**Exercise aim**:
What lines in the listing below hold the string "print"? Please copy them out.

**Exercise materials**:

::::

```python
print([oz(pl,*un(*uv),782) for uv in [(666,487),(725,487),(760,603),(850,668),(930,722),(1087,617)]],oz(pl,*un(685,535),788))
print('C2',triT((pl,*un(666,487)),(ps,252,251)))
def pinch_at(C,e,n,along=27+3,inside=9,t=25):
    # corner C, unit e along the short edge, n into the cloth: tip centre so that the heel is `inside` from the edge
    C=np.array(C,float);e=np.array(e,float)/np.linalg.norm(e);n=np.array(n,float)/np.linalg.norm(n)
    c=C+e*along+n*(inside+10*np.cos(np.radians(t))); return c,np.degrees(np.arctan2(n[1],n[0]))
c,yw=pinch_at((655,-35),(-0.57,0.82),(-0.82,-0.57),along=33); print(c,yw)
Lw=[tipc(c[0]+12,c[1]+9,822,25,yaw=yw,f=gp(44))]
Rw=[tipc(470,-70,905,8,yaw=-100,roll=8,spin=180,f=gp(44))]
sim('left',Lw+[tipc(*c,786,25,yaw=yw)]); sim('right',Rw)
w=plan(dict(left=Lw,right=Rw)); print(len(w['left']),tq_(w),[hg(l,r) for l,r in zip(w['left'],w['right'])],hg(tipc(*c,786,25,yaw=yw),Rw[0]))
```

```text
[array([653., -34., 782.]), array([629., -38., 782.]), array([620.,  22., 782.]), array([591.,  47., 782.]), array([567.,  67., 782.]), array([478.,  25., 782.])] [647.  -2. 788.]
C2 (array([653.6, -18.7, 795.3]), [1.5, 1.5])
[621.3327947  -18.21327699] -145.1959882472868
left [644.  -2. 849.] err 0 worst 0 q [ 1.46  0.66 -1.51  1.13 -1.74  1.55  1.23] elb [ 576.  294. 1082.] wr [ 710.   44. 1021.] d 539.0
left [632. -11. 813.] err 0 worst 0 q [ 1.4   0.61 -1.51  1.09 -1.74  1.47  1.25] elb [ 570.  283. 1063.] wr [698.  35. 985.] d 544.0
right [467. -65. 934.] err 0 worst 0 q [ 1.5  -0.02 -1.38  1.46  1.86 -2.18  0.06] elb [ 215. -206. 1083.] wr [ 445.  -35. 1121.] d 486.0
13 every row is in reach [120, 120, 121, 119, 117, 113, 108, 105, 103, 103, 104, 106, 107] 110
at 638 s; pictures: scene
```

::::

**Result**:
print([oz(pl,*un(*uv),782) for uv in [(666,487),(725,487),(760,603),(850,668),(930,722),(1087,617)]],oz(pl,*un(685,535),788))
print('C2',triT((pl,*un(666,487)),(ps,252,251)))
c,yw=pinch_at((655,-35),(-0.57,0.82),(-0.82,-0.57),along=33); print(c,yw)
w=plan(dict(left=Lw,right=Rw)); print(len(w['left']),tq_(w),[hg(l,r) for l,r in zip(w['left'],w['right'])],hg(tipc(*c,786,25,yaw=yw),Rw[0]))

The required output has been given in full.